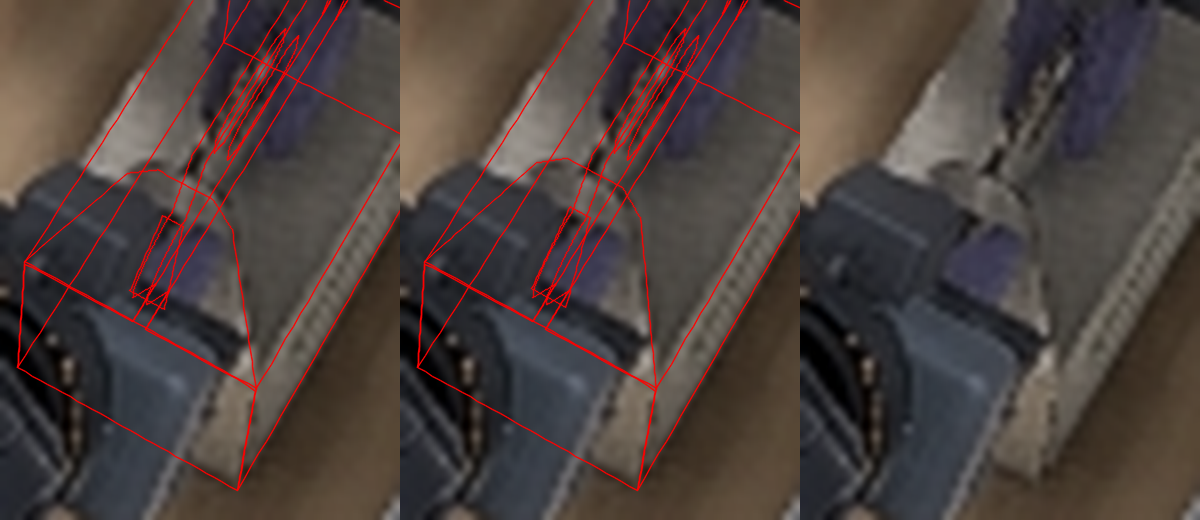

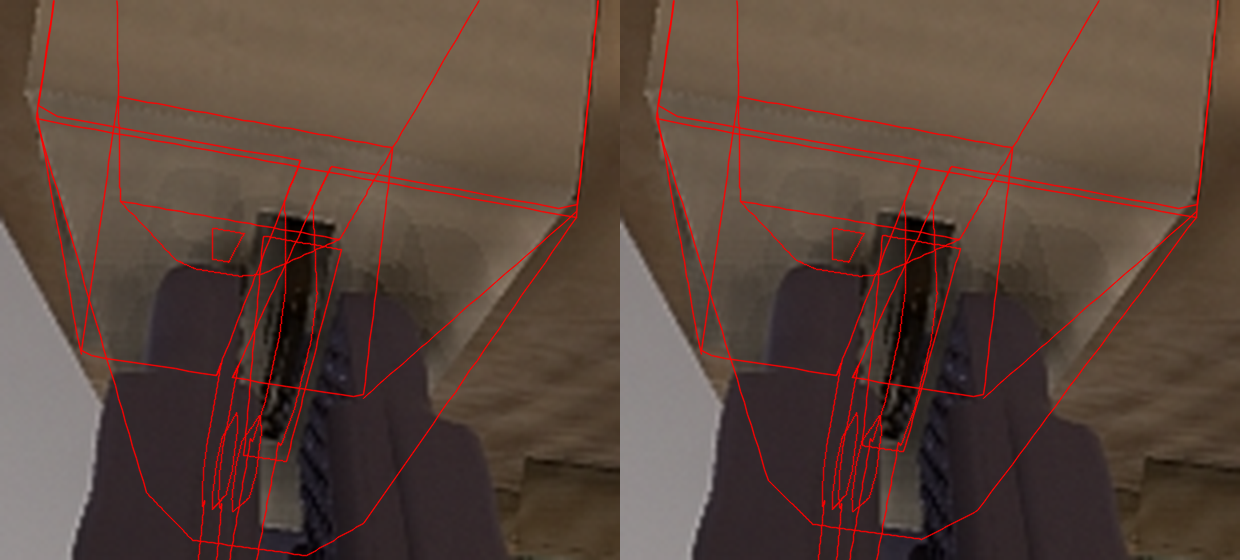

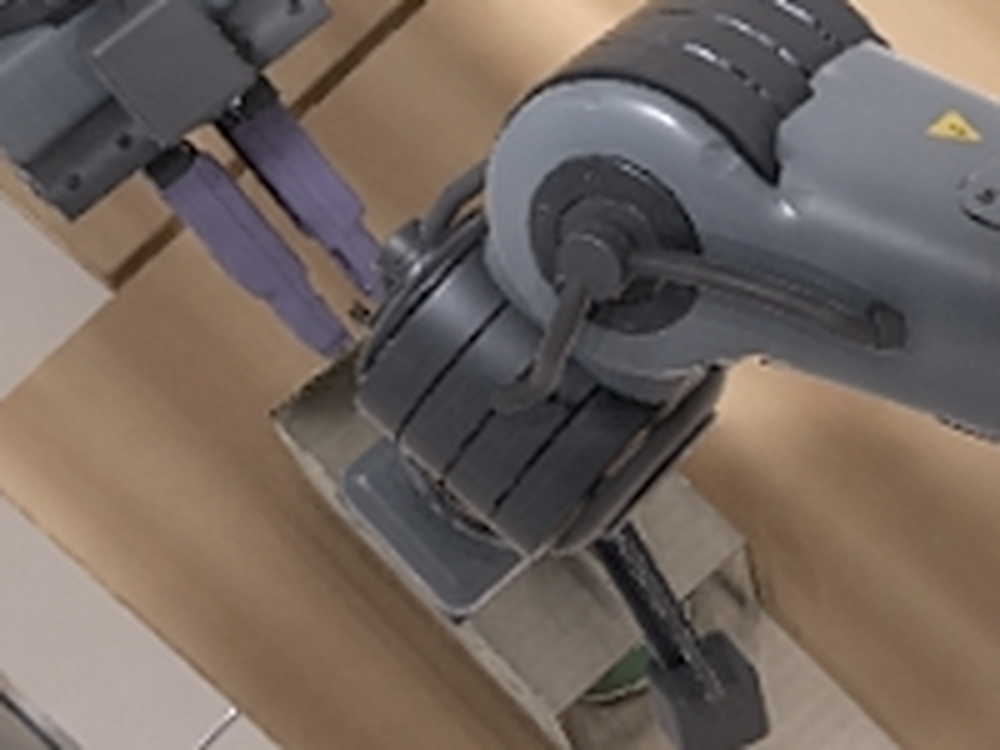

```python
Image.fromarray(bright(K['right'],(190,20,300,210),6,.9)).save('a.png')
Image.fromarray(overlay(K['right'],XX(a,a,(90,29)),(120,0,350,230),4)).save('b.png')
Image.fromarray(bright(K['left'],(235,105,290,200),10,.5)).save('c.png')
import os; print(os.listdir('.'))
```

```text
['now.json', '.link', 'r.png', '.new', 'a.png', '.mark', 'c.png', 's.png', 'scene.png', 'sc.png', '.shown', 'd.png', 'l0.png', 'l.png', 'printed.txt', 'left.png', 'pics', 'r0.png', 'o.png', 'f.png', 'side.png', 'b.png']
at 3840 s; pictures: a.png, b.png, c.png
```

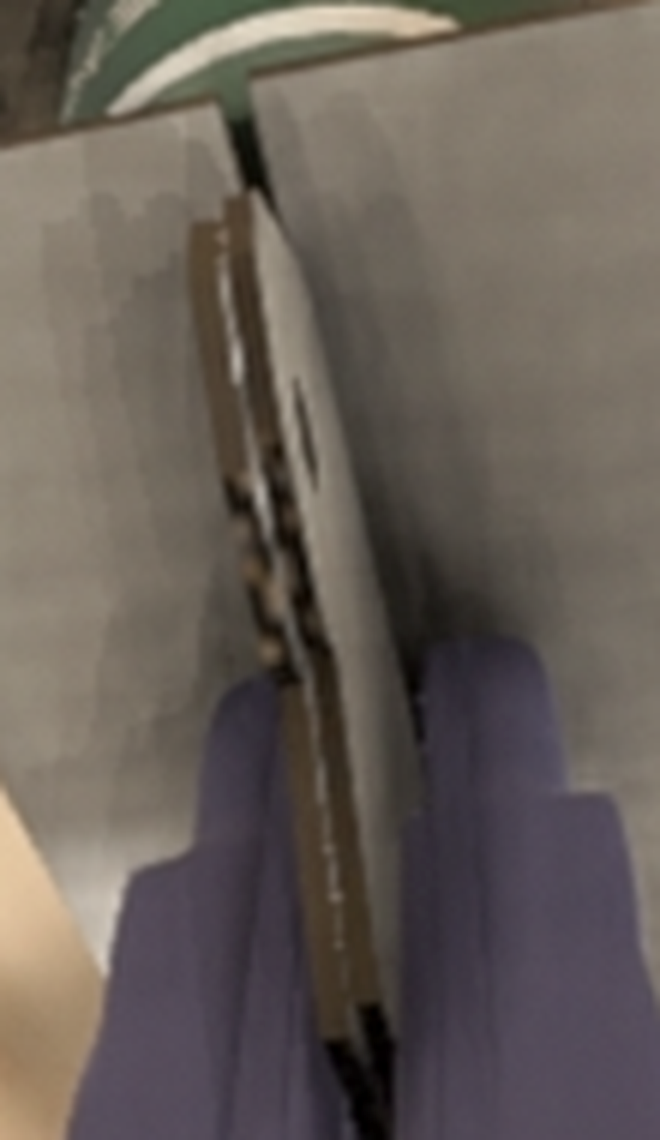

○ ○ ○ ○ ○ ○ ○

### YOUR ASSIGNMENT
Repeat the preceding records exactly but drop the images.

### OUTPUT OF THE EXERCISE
```python
Image.fromarray(bright(K['right'],(190,20,300,210),6,.9)).save('a.png')
Image.fromarray(overlay(K['right'],XX(a,a,(90,29)),(120,0,350,230),4)).save('b.png')
Image.fromarray(bright(K['left'],(235,105,290,200),10,.5)).save('c.png')
import os; print(os.listdir('.'))
```

```text
['now.json', '.link', 'r.png', '.new', 'a.png', '.mark', 'c.png', 's.png', 'scene.png', 'sc.png', '.shown', 'd.png', 'l0.png', 'l.png', 'printed.txt', 'left.png', 'pics', 'r0.png', 'o.png', 'f.png', 'side.png', 'b.png']
at 3840 s; pictures: a.png, b.png, c.png
```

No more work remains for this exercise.